From the December, 1997, issue of When Saturday Comes as
part of the magazine's series on CLASSIC FOOTBALL LITERATURE
Goalkeepers Are Different by Brian Glanville (Puffin paperback, 1971)
Has anyone
ever made football into fiction without incurring the laughter of all those who
have the vaguest idea that it's three points for a win and that you only play
extra time in cup ties? It's a mysterious phenomenon that so many have tried to
turn sporting reality into art and, either on pulp or celluloid, have
consistently made such a mess of it. Some even believe that the Great Football
Novel is still to be written, and no doubt publishers and agents across the
country are gasping for the appropriate manuscript to land on their desks so
that they can cash in on the current mania for printing unlimited crap with a
round-ball connection.
They can give up waiting because such a book has already been written, published and, one suspects, largely forgotten over quarter of a century ago. It's true that Brian Glanville's Goalkeepers Are Different does not, strictly speaking, qualify as ëadult' literature, but then neither do most football books, and if you like a straight football story as much as the next fan then you'll find yourself at the book's end in no less than two or three sittings.
When I was eleven
I must have been the only boy in the country playing centre forward for my
school and secretly wishing that I was the goalkeeper. It was all because
of this book, which turned my head from the trite, monotonous dross I was
forcing myself to read in Shoot! every week. I read it seven times
(wearing out two copies), which is six more times than any other book I've
read in my life. Yet I've never met another soul who has even heard of it.
What makes the
book so convincing as a portrayal of life in the professional game is its
disingenuous title. Narrator Ronnie Blake - the aspiring keeper who makes
his way up to become top stopper at first division Borough United - proclaims
in his opening sentence that goalies are "not crazy, they're just different".

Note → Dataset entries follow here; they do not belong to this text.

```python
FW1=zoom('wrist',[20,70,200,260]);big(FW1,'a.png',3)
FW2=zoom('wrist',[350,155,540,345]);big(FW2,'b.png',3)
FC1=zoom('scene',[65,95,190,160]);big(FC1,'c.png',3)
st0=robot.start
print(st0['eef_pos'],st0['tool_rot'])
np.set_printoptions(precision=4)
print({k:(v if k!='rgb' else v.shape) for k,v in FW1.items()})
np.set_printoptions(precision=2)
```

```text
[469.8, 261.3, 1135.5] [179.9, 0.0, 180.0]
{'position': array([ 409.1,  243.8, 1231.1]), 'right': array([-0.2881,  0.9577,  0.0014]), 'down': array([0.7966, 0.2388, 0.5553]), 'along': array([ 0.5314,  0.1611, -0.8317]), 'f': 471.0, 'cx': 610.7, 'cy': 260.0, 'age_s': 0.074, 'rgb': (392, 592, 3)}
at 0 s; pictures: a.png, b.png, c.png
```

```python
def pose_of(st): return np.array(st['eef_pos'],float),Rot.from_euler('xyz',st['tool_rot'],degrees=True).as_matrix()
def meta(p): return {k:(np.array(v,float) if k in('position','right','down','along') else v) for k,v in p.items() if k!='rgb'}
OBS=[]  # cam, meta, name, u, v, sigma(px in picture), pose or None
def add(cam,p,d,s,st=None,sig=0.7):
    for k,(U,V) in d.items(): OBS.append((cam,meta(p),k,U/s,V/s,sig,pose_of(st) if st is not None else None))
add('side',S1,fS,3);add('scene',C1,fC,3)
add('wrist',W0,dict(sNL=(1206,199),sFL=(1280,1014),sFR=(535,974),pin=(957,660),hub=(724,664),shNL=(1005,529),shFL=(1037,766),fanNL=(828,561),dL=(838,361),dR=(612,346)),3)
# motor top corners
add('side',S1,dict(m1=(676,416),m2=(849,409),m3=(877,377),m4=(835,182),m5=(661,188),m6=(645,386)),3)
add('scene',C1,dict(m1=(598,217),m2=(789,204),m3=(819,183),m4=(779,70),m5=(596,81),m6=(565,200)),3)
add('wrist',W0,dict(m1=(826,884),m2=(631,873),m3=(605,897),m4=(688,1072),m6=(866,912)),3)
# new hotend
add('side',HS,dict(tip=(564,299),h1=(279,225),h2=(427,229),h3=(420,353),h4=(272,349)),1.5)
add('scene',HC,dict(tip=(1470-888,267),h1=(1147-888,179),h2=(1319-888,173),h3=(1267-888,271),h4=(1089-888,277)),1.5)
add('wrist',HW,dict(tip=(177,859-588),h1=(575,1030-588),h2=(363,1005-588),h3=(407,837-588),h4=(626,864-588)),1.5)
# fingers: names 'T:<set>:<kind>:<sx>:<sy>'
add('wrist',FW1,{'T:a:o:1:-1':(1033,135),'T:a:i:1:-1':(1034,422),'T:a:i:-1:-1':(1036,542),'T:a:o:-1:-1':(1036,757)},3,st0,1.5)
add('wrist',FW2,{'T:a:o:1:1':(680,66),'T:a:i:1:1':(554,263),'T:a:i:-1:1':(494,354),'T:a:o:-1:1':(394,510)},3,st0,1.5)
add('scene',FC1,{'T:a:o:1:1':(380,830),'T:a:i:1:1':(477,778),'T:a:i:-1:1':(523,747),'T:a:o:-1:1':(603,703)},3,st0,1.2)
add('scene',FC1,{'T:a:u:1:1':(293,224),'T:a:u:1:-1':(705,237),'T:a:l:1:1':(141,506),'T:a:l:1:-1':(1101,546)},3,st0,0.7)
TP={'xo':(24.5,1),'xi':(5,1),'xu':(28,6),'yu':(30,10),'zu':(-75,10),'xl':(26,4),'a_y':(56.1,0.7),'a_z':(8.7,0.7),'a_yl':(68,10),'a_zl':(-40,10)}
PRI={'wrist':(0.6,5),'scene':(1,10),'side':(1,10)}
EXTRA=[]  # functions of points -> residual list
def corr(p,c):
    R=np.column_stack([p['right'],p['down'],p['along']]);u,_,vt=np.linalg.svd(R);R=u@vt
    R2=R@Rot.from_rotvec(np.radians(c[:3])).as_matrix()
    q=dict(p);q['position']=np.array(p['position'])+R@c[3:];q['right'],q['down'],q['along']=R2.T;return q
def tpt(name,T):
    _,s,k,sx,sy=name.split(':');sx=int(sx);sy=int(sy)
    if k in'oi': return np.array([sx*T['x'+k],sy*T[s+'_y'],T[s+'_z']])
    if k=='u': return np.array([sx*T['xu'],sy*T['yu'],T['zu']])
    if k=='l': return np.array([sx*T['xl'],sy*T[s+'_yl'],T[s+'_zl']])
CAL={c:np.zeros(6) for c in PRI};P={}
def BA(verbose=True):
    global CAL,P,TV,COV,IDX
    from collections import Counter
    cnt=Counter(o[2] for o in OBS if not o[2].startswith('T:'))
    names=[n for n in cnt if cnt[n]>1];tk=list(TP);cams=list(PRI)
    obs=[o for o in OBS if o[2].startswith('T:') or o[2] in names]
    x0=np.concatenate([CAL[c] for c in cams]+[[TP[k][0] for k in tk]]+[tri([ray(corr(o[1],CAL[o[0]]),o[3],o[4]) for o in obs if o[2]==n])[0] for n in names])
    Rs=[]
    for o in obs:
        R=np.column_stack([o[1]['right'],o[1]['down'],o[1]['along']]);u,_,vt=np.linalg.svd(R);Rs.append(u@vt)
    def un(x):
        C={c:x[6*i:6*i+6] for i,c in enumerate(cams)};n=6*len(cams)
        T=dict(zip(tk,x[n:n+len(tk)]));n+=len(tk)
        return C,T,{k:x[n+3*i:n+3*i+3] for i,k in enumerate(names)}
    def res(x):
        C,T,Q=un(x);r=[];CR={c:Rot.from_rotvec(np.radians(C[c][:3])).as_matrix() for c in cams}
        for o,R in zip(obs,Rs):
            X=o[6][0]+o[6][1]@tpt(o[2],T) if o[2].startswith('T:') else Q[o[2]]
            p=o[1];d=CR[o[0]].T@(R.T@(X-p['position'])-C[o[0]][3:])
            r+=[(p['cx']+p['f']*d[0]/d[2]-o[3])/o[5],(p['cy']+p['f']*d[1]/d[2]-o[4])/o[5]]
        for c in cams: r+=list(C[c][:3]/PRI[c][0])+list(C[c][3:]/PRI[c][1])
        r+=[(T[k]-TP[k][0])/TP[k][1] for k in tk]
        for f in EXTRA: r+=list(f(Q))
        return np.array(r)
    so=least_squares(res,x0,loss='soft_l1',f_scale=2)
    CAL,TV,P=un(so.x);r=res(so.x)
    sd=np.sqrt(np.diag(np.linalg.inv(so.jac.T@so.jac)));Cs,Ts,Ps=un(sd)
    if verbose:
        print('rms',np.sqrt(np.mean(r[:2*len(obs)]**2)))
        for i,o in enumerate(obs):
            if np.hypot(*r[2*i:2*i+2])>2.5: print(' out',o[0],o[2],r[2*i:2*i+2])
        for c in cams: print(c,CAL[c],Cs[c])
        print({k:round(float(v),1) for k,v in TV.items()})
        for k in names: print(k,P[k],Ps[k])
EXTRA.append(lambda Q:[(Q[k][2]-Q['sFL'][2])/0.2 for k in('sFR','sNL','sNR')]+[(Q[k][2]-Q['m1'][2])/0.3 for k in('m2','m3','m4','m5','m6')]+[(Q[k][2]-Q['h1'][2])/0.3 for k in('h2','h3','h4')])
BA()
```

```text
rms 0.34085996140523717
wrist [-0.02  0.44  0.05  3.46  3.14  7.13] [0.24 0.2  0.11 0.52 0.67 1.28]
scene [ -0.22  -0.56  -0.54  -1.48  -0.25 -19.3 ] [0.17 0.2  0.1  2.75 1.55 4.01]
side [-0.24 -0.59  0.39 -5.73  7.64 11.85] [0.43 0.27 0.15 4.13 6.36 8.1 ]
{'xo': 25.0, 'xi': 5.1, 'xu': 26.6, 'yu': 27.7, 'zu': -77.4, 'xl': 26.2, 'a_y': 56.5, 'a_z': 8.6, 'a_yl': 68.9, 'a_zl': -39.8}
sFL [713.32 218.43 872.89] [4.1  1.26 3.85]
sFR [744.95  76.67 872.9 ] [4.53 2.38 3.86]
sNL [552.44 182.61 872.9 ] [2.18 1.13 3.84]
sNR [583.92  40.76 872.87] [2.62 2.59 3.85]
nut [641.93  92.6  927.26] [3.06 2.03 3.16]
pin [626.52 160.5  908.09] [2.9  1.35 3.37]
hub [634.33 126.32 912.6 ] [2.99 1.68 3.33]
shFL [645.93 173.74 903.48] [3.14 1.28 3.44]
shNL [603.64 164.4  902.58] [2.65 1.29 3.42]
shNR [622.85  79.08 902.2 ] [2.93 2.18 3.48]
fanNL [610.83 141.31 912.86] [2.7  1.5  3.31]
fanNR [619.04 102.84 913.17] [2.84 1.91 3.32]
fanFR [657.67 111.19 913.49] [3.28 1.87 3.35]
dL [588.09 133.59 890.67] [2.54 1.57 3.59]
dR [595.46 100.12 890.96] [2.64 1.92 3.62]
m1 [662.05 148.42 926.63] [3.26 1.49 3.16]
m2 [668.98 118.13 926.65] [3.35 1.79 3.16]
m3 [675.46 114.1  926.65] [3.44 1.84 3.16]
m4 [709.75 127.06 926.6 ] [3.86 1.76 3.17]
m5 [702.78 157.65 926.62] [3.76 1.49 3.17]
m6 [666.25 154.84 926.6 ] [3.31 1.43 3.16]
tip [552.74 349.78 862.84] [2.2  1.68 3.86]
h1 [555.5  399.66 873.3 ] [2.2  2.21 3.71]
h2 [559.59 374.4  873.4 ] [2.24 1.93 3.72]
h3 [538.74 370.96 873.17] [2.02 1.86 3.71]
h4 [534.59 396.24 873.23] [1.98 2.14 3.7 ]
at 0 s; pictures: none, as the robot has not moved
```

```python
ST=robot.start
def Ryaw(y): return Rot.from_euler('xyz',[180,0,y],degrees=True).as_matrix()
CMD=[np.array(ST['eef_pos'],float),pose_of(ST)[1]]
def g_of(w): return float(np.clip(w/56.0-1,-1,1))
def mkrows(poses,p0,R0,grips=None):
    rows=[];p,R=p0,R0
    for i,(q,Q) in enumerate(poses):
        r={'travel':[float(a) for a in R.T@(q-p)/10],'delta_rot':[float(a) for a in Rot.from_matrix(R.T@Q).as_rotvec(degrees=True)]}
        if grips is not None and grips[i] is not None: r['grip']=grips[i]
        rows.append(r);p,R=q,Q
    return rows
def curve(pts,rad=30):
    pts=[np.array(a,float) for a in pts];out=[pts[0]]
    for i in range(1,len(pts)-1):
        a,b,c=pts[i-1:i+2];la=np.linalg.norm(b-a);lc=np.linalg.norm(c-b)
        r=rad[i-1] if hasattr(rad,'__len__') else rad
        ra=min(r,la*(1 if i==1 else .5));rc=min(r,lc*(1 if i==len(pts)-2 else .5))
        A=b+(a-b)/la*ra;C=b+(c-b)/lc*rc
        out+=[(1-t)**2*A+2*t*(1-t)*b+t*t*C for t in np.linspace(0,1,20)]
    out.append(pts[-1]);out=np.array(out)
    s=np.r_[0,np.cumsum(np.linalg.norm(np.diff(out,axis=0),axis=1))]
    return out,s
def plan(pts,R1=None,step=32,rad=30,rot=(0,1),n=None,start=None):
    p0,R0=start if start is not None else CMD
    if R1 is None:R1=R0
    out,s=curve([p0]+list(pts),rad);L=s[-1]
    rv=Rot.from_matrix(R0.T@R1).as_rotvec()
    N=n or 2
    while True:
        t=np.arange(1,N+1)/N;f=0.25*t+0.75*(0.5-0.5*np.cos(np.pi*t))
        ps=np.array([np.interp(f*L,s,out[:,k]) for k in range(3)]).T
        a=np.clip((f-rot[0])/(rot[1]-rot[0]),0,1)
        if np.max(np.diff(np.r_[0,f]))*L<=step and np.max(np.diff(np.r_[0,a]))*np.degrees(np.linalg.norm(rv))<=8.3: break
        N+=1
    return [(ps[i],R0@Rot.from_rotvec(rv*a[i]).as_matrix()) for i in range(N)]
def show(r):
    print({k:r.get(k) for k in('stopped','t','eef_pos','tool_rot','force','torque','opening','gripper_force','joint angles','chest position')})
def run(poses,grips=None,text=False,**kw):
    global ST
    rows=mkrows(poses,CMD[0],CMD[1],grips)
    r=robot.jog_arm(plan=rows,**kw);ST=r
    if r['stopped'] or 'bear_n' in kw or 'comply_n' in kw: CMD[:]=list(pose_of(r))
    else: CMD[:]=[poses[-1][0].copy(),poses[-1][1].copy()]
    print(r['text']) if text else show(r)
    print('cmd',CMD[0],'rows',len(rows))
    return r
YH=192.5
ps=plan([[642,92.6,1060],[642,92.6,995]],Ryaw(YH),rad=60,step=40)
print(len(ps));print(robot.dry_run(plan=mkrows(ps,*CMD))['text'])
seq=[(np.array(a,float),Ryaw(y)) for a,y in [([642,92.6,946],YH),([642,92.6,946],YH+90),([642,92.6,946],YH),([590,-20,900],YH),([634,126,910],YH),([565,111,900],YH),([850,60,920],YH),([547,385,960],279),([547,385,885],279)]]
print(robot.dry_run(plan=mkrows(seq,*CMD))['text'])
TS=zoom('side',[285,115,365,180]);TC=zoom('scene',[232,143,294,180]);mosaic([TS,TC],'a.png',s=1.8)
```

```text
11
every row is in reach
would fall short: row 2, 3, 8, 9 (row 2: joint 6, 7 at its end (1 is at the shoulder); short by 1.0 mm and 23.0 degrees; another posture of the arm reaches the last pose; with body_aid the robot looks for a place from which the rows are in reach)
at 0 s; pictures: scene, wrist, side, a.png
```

Yet you couldn't meet a more normal bloke than Ronnie.
He wants to be
a pro, like all boys. When as a schoolboy he starts to get spotted by scouts
he worries about his future, whether he'll make it, should he continue his
education, and so on. There are setbacks, which he overcomes. He likes a couple
of beers, but that's it. He observes that on the tube or in Mallorca there
are "some nice birds" (thankfully he doesn't see the need to tell
us whether he shagged them or not). He's a dead regular geezer who just happens
to play in goal. So instead of focusing the book on the alcoholic maverick
or the gifted but temperamental serial-shagger, we meet a bloke who is pretty
much like ninety per cent of all players - a bloke, who's overwhelming concern
in life is doing well in the game of football. Simple, and it works perfectly.
Glanville applies
his technical knowledge so realistically that you feel that at some point
in his life he actually stood on a goal-line and felt the bulk of Jackie Charlton
before him. You sense that you should know who Borough's temperamental Scottish
manager Charlie Macintosh is meant to be, but you can't quite pin him down
to a real-life figure. And reading accounts of fictitious games against real-life
players made me look up in my Rothmans whether there really was a team called
Borough United and that, somehow, I had overlooked them for the previous few
hundred Saturdays.
This perfectly
paced story is now apparently out of print, which is nothing short of a scandal
in the current publishing climate. But according to the spirit of the times
I'll lend you my copy for a hundred quid.
Note: As a result of this article Virgin
Books republished Goalkeepers Are Different the following year.